Film The Magic Faraway Tree adalah sebuah film petualangan fantasi yang mengadaptasi series buku karya Enid Blyton, The Faraway Tree. Mengisahkan keluarga Thompson yang baru pindah rumah dari kota ke pedesaan, film ini mengikuti petualangan anak-anak Thompson di sebuah pohon raksasa yang mengarah pada tangga ke berbagai negeri unik.
Berikut review NON SPOILER untuk film The Magic Faraway Tree dari Layardotid.

Nicaola Coughlan dan Jessica Gunning di The Magic Faraway Tree (sumber: Vertical)
Hal paling menarik dari The Magic Faraway Tree ada di cara film ini membangun dunia fantasinya. Pohon ajaibnya tampil cantik dan penuh warna. Di ujung tangga langit Pohon Nun Jauh, berbagai negeri muncul silih berganti.
Ada beberapa negeri yang disambangi oleh anak-anak Thompson. Misalkan seperti Negeri Manisan yang berisi banyak sekali cemilan manis, terutama cokelat dan jelly. Semuanya berukuran lebih besar dari kepala anak-anak!
Senang sekali melihat karakter-karakter eksentrik seperti Moonface, seorang pria berambut bulan, Silky sang peri hutan cantik berbaju daun hijau, Saucepan Man yang nyeleneh dengan panci-panci di tubuhnya, Mr. Watzisname yang selalu lupa nama aslinya, dan Dame Washalot yang gemar mencuci.
Pertemuan anak-anak Thompson, Fran, Beth, dan Joe, dengan orang-orang di Pohon Nun Jauh rupanya bukanlah sesuatu yang kebetulan. Ada imajinasi yang membawa mereka ke sana, dan dekat sekali dengan sosok di keluarga Thomspon sendiri.
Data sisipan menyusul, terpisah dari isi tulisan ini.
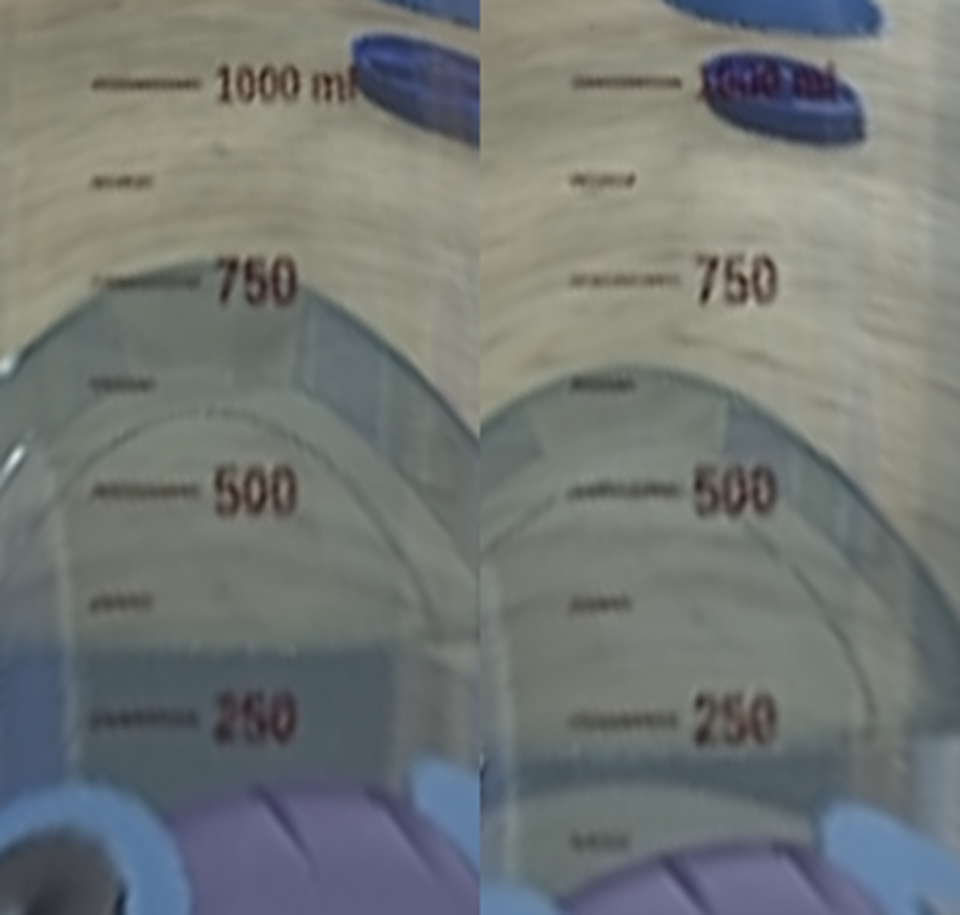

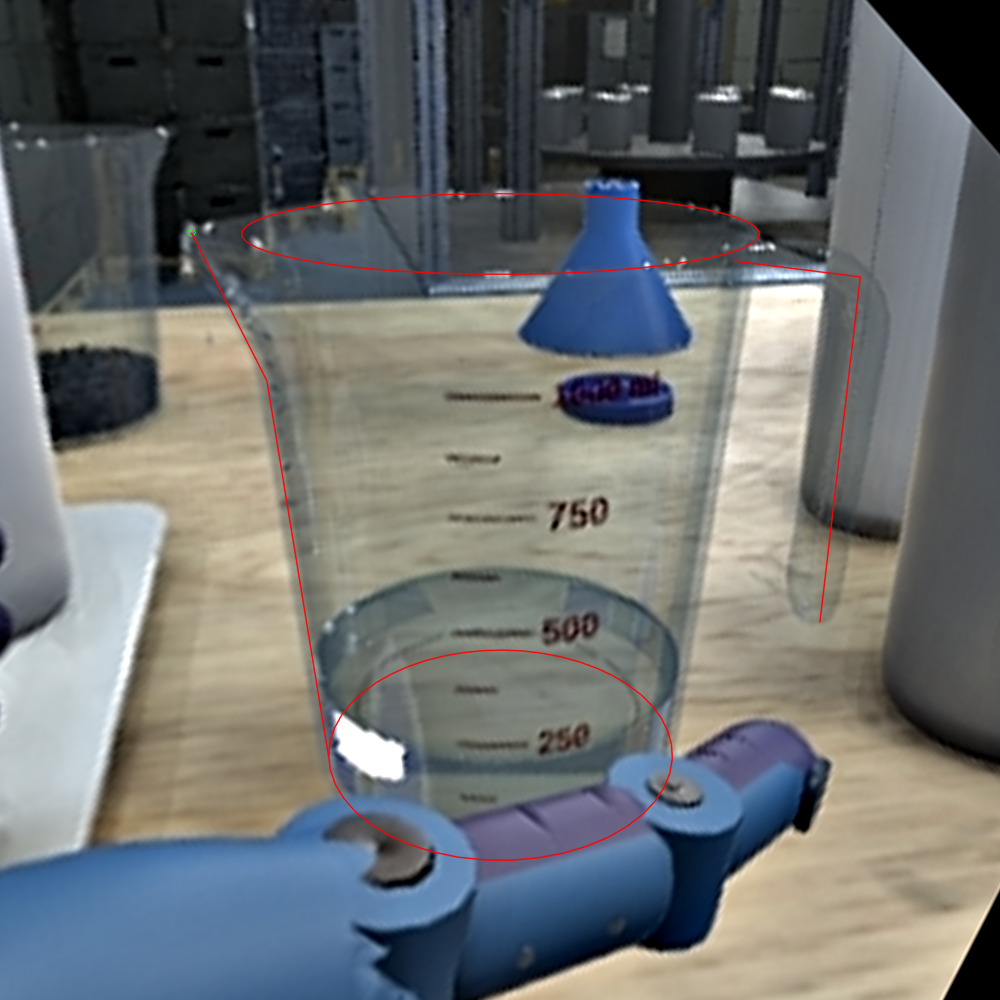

Billie Gadson, Phoenix Laroche, dan Delilah Bennet-Cardy di The Magic Faraway Tree (sumber: Vertical)
Sayangnya, film The Magic Faraway Tree sedikit-banyak terkesan “hilang arah” dari segi ceritanya. Visual yang cantik seolah menjadi plester akan plotnya yang merenggang. Konflik yang dihadirkan juga terkesan nanggung, membuat beberapa bagian seolah diada-adain.
Meski begitu, perlu diingat bahwa film ini memang lebih menitikberatkan pada imajinasi anak-anak Thompson dan destinasi petualangan mereka di Pohon Nun Jauh. Perbedaan pandangan konflik orang dewasa dengan anak-anak tentunya memberikan kesan menonton yang berbeda.
Di banding sisi fantasi di Pohon Nun Jauh, plot cerita lebih terasa dekat dan menyentuh ketika anak-anak Thompson berada di lingkungan keluarga dan rumahnya. Jujur, setiap keluarga Thompson berkumpul di sejumlah adegan, rasanya hangat sekali melihat kebersamaan yang dibagi.
Bagian ini memberikan kesan pendewasan pada anak-anak Thompson ketika mereka di hutan versus mereka di rumah. Khususnya bagi Beth, anak pertama Thompson yang selalu menggerutu.

Dustin Demri-Burns dan Nonso Anozie di The Magic Faraway Tree (sumber: Vertical)
Layardotid memberikan skor 7/10 untuk film The Magic Faraway Tree. Mungkin ada baiknya untuk sedikit menurunkan ekspektasi sebelum menonton film ini.